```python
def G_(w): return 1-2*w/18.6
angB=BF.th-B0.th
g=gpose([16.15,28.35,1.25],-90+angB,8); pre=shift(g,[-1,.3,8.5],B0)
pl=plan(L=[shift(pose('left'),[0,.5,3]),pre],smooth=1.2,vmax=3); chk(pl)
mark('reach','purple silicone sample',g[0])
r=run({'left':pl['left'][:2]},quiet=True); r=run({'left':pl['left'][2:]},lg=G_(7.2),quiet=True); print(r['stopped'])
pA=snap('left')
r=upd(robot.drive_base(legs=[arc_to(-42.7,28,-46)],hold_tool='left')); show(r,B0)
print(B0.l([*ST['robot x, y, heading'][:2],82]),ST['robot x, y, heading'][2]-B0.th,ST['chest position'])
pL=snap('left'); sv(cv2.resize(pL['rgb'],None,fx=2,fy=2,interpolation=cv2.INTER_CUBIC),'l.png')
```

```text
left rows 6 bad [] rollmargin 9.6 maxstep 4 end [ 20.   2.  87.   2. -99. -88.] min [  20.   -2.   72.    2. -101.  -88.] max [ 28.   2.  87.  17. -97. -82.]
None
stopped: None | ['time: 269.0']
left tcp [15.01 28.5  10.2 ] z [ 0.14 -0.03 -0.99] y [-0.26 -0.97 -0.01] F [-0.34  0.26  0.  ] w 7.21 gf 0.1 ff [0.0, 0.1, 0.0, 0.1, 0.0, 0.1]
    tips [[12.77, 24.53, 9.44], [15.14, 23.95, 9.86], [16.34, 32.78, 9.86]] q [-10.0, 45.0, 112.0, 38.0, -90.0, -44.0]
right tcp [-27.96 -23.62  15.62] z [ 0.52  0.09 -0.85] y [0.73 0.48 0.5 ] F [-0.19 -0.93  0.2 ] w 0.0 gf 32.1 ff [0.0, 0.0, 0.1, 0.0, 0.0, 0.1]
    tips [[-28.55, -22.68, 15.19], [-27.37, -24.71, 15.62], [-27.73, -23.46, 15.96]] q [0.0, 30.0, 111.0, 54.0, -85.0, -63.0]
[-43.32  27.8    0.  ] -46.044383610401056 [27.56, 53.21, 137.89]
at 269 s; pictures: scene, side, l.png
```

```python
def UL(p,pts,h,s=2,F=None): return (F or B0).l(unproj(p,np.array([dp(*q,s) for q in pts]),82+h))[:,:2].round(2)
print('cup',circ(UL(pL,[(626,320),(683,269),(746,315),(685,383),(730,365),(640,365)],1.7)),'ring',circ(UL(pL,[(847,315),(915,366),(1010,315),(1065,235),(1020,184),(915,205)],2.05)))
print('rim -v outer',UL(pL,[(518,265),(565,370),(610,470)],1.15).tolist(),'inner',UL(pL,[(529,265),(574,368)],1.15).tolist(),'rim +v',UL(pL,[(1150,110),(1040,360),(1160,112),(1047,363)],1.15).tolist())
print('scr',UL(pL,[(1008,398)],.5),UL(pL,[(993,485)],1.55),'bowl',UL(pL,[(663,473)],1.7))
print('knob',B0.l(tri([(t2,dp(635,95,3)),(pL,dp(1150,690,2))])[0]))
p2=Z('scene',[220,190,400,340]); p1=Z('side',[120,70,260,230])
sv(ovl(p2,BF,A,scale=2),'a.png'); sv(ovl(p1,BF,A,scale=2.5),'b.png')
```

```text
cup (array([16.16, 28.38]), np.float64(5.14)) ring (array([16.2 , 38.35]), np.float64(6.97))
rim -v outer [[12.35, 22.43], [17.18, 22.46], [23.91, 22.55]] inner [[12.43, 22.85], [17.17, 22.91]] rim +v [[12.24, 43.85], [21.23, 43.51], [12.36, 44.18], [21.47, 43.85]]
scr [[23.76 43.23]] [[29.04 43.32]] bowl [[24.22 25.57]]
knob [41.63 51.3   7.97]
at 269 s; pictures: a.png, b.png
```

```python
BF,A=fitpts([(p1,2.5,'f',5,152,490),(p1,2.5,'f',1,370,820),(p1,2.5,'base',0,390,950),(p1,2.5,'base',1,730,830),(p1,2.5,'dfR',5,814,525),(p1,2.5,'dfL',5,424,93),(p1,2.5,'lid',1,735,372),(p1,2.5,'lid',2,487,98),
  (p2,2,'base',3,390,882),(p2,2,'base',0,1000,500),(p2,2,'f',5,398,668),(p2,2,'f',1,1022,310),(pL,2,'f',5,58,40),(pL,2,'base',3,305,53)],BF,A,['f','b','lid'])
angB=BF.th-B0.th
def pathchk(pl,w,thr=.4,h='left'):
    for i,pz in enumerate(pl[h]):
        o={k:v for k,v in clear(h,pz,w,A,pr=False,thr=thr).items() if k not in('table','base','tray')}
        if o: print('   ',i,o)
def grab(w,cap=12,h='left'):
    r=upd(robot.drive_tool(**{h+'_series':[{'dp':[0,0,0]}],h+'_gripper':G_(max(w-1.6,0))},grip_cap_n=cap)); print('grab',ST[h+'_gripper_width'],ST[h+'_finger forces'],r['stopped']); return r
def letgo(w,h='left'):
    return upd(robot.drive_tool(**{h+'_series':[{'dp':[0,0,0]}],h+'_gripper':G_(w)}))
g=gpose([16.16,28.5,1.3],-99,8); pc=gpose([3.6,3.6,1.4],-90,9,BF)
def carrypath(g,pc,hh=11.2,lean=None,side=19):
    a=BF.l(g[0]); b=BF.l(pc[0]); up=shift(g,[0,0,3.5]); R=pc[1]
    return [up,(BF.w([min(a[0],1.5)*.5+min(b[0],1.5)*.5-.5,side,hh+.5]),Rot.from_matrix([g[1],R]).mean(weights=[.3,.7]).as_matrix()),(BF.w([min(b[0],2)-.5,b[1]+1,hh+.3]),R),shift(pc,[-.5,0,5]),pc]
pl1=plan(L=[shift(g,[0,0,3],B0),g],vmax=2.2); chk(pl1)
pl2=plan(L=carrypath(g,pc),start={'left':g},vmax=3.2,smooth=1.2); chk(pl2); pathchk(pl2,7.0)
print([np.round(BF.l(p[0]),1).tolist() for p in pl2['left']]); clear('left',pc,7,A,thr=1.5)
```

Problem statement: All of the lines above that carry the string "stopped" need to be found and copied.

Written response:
r=run({'left':pl['left'][:2]},quiet=True); r=run({'left':pl['left'][2:]},lg=G_(7.2),quiet=True); print(r['stopped'])
stopped: None | ['time: 269.0']
    r=upd(robot.drive_tool(**{h+'_series':[{'dp':[0,0,0]}],h+'_gripper':G_(max(w-1.6,0))},grip_cap_n=cap)); print('grab',ST[h+'_gripper_width'],ST[h+'_finger forces'],r['stopped']); return r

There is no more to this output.